African Americans at higher risk for colorectal cancers, but screenings lag | Norton Healthcare Louisville, Ky.

African Americans at higher risk for colorectal cancers, but screenings lag

African Americans are 40% more likely than other groups to die from colon cancers.

According to the American Cancer Society, African Americans have the highest rate of death and the shortest rate of survival for colorectal cancer. In fact, African Americans are 40% more likely than other groups to die from colon cancers, and 20% more likely to get colon cancer in general.

When detected early with proper screening, colon cancer is 90% preventable. Why, then, are so many African Americans dying of colorectal diseases?

The issue is complicated, and there are several theories behind the pervasiveness of colorectal cancers among African Americans. Here are a few:

  • Lifestyle: Diet, rates of obesity, smoking and lack of exercise, especially in low-income communities, all contribute to an increase in the chance of a cancer diagnosis.
  • Environment: Individuals with limited access to health care or early detection screenings, due to either financial or geographic reasons, have a lower chance of survival.
  • Genetics: In studies where environmental factors were controlled, there is still a higher rate of colorectal cancer among African Americans. Other recent studies have suggested that there are genetic differences that contribute to colorectal cancers on the right side in African Americans, more so than in any other population. Right-side cancers are associated with poorer health outcomes.

Colon Cancer Screenings

Screenings are recommended starting at age 45 for African Americans, five years earlier than others.

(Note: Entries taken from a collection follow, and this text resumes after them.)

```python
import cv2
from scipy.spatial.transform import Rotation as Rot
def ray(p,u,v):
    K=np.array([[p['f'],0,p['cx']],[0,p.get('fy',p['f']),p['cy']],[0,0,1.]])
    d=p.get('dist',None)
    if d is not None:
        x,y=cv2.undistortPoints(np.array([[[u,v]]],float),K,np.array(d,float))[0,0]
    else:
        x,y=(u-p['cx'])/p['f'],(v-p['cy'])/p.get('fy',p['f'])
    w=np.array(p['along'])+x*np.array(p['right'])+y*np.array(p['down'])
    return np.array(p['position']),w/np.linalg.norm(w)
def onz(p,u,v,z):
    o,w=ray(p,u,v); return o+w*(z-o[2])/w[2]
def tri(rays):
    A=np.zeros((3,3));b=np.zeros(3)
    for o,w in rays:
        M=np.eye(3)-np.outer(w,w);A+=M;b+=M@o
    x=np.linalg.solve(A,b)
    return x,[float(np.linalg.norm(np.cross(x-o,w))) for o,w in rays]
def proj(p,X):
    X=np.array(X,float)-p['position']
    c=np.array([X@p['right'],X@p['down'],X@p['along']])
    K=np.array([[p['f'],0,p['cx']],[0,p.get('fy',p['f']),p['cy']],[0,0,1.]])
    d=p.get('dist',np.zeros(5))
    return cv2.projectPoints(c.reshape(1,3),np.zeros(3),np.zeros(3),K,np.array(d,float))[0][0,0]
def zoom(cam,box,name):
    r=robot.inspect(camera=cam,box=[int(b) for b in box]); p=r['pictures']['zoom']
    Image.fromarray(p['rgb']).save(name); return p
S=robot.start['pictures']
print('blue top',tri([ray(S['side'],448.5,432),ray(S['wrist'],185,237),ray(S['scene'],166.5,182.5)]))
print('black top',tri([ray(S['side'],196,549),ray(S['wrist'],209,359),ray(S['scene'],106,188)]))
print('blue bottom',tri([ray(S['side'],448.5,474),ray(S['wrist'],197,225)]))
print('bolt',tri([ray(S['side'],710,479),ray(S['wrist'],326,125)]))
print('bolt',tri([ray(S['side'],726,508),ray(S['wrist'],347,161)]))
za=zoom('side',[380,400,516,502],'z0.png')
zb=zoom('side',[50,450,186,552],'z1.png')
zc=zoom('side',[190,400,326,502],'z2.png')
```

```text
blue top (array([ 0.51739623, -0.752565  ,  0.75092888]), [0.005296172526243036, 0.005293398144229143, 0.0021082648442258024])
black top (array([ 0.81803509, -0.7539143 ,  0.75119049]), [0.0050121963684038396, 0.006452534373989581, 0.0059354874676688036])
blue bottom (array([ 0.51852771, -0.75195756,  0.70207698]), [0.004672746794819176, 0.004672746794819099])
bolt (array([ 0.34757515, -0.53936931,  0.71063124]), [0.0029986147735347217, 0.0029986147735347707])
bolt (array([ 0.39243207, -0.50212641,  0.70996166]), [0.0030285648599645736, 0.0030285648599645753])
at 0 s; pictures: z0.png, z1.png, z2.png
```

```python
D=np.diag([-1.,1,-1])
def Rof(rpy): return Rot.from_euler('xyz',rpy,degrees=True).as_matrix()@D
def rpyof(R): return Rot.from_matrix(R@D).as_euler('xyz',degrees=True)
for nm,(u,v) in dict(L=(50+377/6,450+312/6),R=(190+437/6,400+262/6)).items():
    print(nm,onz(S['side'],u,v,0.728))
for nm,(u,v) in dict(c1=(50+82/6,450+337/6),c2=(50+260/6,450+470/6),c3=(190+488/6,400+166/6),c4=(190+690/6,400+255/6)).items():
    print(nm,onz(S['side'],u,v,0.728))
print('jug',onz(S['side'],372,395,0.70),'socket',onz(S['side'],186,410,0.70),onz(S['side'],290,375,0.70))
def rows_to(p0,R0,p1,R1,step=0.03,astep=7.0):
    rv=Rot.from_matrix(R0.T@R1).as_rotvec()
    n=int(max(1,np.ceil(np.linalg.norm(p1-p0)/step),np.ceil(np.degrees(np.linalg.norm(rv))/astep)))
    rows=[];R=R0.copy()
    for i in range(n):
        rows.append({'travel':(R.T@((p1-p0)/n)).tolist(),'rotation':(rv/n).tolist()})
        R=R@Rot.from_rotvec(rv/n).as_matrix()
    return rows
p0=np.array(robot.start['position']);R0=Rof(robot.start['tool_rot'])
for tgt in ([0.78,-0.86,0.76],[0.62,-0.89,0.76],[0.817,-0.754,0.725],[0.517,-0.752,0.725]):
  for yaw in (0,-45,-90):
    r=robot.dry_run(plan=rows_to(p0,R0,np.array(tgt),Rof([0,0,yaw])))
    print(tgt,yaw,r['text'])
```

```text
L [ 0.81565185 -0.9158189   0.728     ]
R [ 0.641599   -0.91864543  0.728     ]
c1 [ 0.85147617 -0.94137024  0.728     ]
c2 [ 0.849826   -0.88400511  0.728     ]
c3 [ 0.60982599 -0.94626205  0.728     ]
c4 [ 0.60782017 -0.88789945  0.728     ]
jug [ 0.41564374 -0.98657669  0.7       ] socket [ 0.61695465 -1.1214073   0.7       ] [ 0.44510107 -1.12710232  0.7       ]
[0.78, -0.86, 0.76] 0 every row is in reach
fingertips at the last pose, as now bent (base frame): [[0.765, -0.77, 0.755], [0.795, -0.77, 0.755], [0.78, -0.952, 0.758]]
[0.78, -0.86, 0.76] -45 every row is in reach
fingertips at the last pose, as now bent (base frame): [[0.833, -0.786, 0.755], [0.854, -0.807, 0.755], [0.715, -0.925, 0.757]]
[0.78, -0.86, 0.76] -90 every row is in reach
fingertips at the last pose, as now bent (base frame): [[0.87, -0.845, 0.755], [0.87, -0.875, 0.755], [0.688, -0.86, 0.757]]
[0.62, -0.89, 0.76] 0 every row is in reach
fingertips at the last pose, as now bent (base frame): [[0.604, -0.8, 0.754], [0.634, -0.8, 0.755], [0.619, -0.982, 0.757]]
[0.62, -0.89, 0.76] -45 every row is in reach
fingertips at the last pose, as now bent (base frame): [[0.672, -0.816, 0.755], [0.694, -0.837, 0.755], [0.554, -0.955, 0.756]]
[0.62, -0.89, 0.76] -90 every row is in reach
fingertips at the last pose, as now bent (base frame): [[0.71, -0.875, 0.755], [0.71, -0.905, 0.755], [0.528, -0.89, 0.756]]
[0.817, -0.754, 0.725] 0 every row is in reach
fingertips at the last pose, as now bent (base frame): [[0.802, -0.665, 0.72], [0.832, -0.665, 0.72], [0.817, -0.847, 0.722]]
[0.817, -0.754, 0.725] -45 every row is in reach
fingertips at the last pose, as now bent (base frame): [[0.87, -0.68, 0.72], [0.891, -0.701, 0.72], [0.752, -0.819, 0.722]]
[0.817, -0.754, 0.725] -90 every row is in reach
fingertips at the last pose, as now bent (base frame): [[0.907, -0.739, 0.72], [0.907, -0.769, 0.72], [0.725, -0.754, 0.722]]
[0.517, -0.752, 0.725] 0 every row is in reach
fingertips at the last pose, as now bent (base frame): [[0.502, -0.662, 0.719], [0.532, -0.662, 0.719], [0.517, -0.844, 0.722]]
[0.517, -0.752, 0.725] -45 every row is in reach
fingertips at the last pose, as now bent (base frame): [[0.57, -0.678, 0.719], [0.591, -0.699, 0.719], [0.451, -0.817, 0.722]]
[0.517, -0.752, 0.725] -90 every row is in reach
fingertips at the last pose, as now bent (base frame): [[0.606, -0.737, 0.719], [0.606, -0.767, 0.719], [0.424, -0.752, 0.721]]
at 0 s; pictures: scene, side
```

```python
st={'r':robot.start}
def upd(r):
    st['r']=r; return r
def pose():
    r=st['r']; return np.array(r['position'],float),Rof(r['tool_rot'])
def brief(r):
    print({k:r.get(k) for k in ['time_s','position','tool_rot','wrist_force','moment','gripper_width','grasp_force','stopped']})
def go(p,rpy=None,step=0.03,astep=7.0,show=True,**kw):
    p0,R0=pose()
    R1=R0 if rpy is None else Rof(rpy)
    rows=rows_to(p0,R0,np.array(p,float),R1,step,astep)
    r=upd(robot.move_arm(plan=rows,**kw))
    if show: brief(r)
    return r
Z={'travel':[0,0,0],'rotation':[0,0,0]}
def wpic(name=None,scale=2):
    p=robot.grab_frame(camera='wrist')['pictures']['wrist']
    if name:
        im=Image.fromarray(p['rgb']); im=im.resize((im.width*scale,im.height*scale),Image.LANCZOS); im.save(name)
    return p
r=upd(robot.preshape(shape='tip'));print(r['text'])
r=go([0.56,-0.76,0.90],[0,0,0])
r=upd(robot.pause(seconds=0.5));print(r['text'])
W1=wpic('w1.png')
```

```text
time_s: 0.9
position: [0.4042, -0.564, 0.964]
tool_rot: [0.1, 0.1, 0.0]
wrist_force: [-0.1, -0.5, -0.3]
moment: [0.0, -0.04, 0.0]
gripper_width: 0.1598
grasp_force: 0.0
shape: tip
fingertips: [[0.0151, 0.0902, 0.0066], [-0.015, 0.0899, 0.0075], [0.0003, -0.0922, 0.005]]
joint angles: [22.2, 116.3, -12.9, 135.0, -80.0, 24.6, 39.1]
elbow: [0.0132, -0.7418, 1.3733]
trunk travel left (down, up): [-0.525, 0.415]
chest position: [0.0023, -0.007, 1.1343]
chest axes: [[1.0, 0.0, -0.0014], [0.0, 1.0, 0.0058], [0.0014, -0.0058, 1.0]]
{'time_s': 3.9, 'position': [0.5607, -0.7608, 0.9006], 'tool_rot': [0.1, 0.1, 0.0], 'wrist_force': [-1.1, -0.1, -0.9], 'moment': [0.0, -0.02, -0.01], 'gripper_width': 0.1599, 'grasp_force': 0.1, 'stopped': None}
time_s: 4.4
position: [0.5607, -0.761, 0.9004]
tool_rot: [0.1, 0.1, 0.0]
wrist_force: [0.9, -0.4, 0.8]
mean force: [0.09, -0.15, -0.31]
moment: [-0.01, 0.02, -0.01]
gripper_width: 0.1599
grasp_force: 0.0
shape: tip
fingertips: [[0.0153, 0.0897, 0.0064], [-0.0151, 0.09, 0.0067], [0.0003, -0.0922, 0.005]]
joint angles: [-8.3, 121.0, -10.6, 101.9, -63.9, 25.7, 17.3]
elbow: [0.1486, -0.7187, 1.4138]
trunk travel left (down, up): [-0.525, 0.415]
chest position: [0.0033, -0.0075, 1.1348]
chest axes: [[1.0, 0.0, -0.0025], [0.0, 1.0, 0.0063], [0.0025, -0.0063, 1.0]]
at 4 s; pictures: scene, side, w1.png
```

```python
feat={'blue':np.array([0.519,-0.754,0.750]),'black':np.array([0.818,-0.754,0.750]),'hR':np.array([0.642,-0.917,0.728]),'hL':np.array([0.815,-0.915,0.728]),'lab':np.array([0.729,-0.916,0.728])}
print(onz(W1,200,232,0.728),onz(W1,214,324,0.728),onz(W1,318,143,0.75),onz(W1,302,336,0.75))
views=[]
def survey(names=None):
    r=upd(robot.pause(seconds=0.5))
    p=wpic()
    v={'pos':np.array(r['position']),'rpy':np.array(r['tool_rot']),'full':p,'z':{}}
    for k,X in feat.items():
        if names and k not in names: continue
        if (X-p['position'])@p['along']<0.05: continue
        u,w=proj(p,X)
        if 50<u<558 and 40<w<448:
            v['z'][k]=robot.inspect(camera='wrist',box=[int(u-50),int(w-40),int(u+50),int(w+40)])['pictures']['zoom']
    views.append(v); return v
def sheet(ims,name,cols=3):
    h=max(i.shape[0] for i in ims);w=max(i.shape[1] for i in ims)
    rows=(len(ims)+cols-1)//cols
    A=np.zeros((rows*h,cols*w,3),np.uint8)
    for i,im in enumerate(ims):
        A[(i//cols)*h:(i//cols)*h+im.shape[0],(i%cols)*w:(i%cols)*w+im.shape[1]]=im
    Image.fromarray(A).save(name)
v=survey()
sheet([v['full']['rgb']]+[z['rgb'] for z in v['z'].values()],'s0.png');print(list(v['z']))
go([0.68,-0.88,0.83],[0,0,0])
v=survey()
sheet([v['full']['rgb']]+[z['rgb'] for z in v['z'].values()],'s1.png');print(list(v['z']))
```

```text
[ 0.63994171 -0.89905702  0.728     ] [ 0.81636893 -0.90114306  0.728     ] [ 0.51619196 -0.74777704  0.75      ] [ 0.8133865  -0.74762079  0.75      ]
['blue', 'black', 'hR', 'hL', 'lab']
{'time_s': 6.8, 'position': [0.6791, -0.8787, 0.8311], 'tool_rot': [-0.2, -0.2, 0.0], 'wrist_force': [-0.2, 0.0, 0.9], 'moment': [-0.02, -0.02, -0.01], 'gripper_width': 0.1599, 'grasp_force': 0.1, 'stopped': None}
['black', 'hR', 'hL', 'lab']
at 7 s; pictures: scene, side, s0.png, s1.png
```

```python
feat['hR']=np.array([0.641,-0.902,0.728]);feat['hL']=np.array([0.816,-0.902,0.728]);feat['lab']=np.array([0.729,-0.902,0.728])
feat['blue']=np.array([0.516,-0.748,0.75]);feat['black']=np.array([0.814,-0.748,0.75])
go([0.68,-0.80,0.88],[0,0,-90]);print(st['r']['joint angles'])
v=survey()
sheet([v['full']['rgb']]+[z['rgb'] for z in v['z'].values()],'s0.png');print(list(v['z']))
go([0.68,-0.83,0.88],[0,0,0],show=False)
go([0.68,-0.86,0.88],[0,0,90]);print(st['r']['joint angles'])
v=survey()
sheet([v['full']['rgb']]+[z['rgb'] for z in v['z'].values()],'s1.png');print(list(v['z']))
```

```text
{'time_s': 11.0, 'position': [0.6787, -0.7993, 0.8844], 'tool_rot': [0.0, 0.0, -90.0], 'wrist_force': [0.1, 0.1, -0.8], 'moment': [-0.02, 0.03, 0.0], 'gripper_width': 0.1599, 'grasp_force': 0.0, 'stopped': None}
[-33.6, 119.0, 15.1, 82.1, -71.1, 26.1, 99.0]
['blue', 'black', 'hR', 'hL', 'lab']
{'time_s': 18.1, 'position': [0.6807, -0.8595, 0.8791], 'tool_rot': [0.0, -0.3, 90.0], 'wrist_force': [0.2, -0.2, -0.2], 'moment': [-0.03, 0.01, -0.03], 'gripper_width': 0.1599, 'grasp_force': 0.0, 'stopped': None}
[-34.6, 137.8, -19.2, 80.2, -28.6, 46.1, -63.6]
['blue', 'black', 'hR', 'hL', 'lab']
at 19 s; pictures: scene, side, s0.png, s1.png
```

Call to discuss scheduling a colonoscopy or other options such as Cologuard or fecal immunochemical test (FIT), screenings which use a stool sample.

(502) 446-WELL (9355)

Besides the above three reasons, culture can play significant role, although this factor is more difficult to fully understand and manage.

Surveys have suggested that some African Americans may have a deep-seated distrust of the medical system, stemming from a complicated intersection of social, historical and economic factors.

There is also a deeply embedded resistance to the intrusiveness and personal nature of screenings such as a colonoscopy, to the degree that even individuals with many risk factors refuse to be evaluated.

Education efforts about the importance of colon cancer screening, as well as breaking down barriers to access, can help catch more cancers early when they are more treatable.

Colon cancer is highly treatable if caught early

Getting a colon cancer screening or colonoscopy is the best way to prevent colon cancer. When caught early, colon cancer is highly treatable. If a polyp is found during your colonoscopy, it can be removed right away. While the colonoscopy test is very reliable, your doctor might recommend a less-invasive alternative such as Cologuard or fecal immunochemical test (FIT) screen.

Most insurance plans, including Medicare, cover all or most of the cost of a colon cancer screening. Check with your insurance provider before scheduling to understand any costs you may have.